Cónal Creedon is a critically acclaimed novelist, playwright and documentary filmmaker. Many readers will already be familiar with him. I was not, until a writer friend, Norma, shared with me a CBC Radio Ideas special event from McGill University in Montreal. Writing in USA Review Of Books, Kate Robinson describes Creedon’s work this way:
“Creedon’s well-honed, multi-dimensional cast of characters, his vividly portrayed settings and interiors of 1970s and contemporary Cork, and his measured but lyrical prose nail every nuance of the story arc. The author has ripped open his Irish heart to spill this marvellous pastiche, a real-life creed that must be absorbed with one’s heart open wide to the pathos and poignancy of love lost and found, life lived and unlived, and spirituality bound to blind faith or soaring on the wings of perception.”

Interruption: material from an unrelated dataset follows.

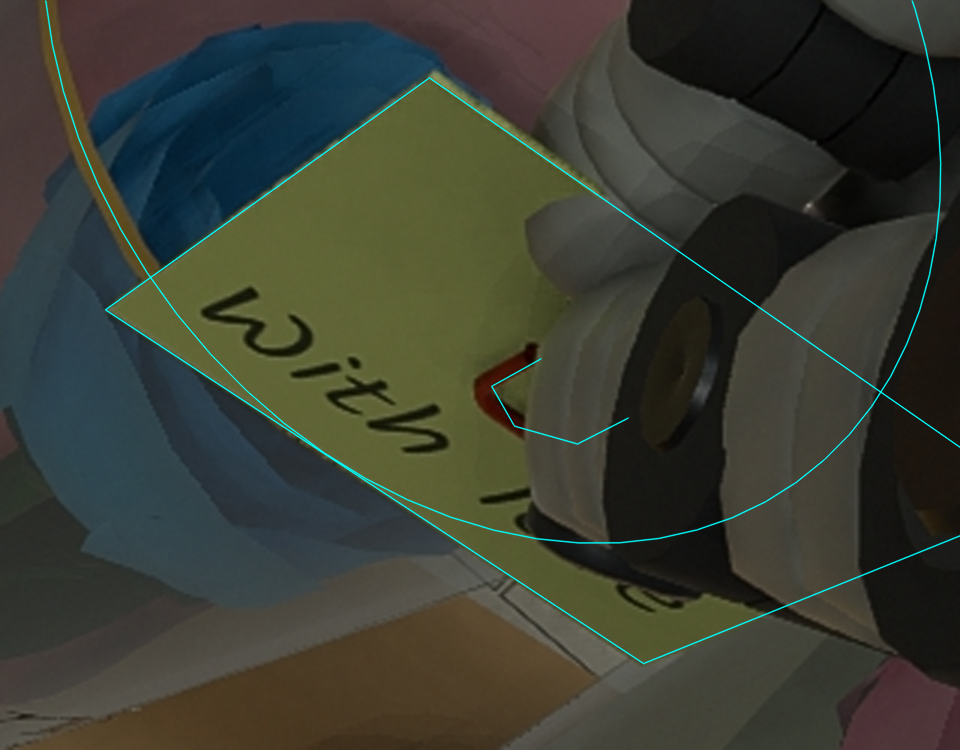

Clearly Creedon is a writer I need to read. Norma was kind enough to share her notes from the event where she drew inspiration for her own writing, and by extension, me for mine.

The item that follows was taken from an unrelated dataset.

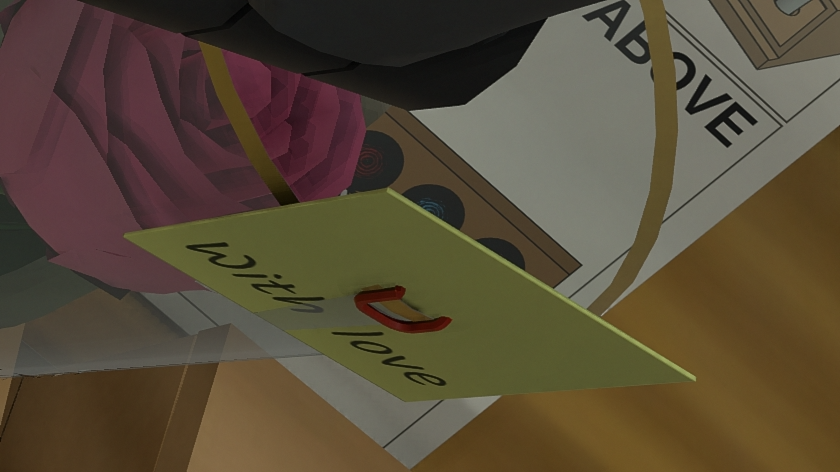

Creedon says he writes just because he’s a storyteller, and storytelling can manifest itself as writing; he measures his success as being able to do what he loves to do.
Now in retirement with flexible time on my hands, I find that writing is what I want to do. Earlier in life, my focus—even obsession—was classical organ music; later jazz; often photography. My profession and vocation has been and remains Christian ministry as an ordained Anglican priest. Since 2001 ecological justice study and advocacy has been my passion. As one seminary professor and many spiritual directors have suggested to me over th years, perhaps I could narrow my focus. Well, that doesn’t work; I just can’t do it. I am a life-long learner and constant intellectual and experiential explorer. And yes, with Creedon, I am a story-teller.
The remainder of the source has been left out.